During her testimony to the City Council, Zimmerman noted that there’d been shootings at medical marijuana dispensaries in San Diego between 2015 and 2017. In the data, Voice found three reports of weapons being discharged.
In one instance, a Harbor Collective employee thought a bullet had been responsible for a broken window, but it was a rock. In another instance, a security guard accidentally fired a gun while cleaning it. And in the third instance, a security guard appears to have fired at a group of burglars in the middle of the night.

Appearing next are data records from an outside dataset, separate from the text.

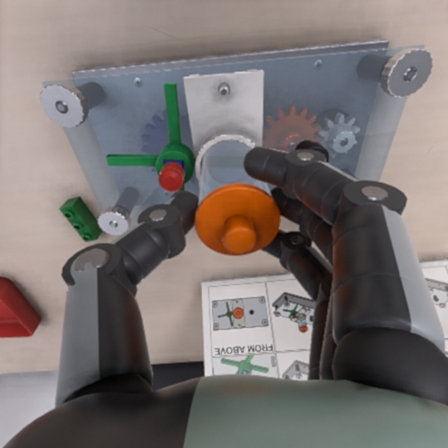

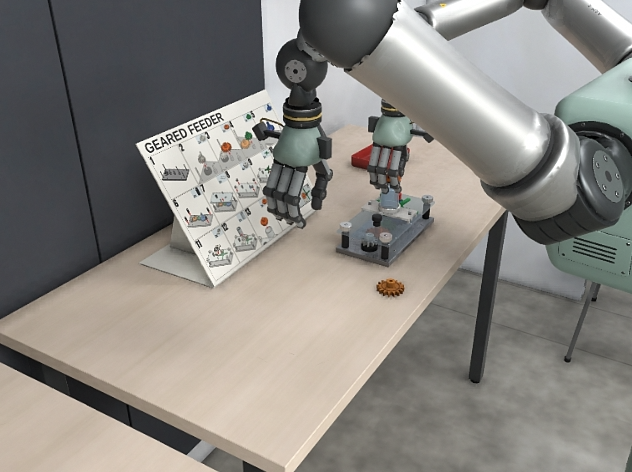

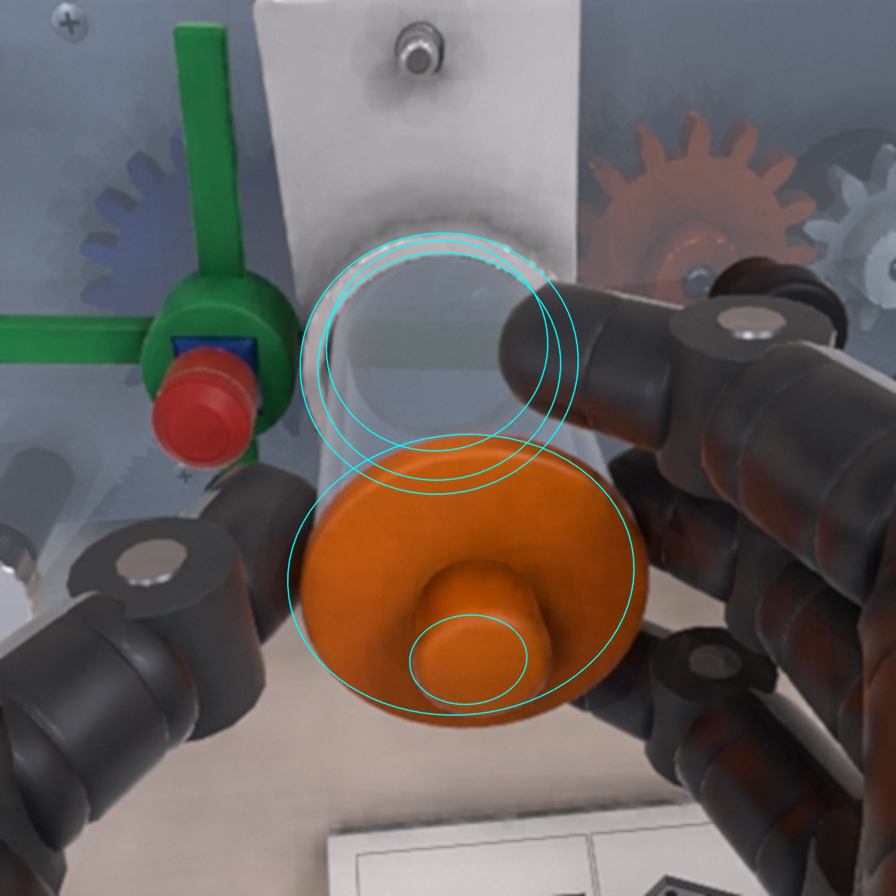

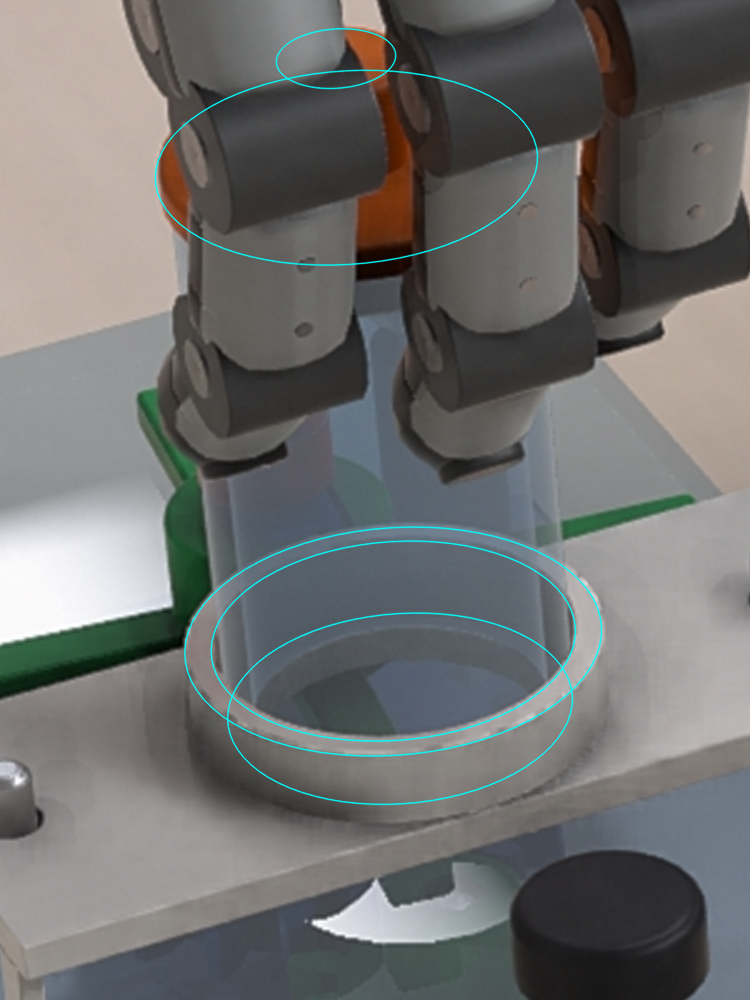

In April, the Oceanside City Council approved permits for marijuana businesses that produce and distribute marijuana products, and agreed to give law enforcement more time to research the possible effects of a walk-in dispensary. Disappointed by the compromise, a regional marijuana trade group has renewed work on a ballot measure that would legalize recreational dispensaries and more.
Last week, the Oceanside City Council revisited the topic again and this time agreed to allow two companies to deliver to medical marijuana patients, the Union-Tribune reported.
McCoy, the police chief, asked for more time so that he could capture more information from other cities. He didn’t give a deadline but noted in a June 13 memo to the City Council, “At that time, our Department can then return with meaningful recommendations to ensure that any dispensaries opened in our City will be able to meet the needs of those desiring Medical Marijuana, as well as address the overall safety of our community.”
McCoy rounded up crime stats from several California cities, and his memo briefly mentions a homicide in San Diego. Although McCoy’s office did not respond to an interview request, it’s likely the police chief was referring to a 2014 shootout inside an illegal medical marijuana dispensary in North Park, where an armed robber was shot and killed by a security guard.
A trend of violent robberies that the Sheriff’s Department identified last year stemmed from the region’s unlicensed dispensaries, which operate underground and without the security protocols mandated by the city and state. Legal dispensaries in San Diego are required to keep two licensed, armed security guards during business hours and at least one around the clock. A third-party company monitors the alarm systems. There are sensors mounted around the facility to detect motion, lights, the opening of doors and windows.
Alex Scherer, who founded the Southwest Patient Group and co-founded the United Medical Marijuana Coalition trade group, said he’s always shocked to hear law enforcement throw out stats, because the numbers conflict with his own impressions of what’s happening inside his store and others. It’s led to a sense among the licensed shop owners, he said, that reporting minor problems to police may be counterproductive, because those calls will later be used against them.
Many of the calls to the city’s dispensaries between 2015 and 2017 could have come from just about any retail business, Scherer said. “It’s not a consequence of us being a dispensary, but just the way things are.”